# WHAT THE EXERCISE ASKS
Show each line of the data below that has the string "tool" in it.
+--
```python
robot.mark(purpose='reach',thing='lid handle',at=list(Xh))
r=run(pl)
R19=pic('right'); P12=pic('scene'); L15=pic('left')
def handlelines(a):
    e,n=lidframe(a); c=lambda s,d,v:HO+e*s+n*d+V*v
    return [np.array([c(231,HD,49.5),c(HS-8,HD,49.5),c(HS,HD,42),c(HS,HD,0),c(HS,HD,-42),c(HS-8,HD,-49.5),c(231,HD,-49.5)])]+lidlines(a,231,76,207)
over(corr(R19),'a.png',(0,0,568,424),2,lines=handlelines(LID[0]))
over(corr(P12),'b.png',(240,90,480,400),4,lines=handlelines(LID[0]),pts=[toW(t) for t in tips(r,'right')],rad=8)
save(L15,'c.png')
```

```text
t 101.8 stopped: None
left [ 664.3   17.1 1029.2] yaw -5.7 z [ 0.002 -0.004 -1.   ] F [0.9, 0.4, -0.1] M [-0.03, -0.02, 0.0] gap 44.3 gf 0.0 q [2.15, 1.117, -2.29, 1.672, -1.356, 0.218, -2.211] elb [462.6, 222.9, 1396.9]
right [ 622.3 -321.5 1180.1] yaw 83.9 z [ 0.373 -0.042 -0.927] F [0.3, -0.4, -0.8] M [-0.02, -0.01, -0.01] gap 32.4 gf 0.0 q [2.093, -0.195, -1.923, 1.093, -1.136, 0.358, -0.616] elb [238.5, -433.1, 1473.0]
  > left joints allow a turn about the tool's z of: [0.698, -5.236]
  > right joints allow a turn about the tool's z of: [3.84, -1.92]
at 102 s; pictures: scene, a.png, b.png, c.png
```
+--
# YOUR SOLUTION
  > left joints allow a turn about the tool's z of: [0.698, -5.236]
  > right joints allow a turn about the tool's z of: [3.84, -1.92]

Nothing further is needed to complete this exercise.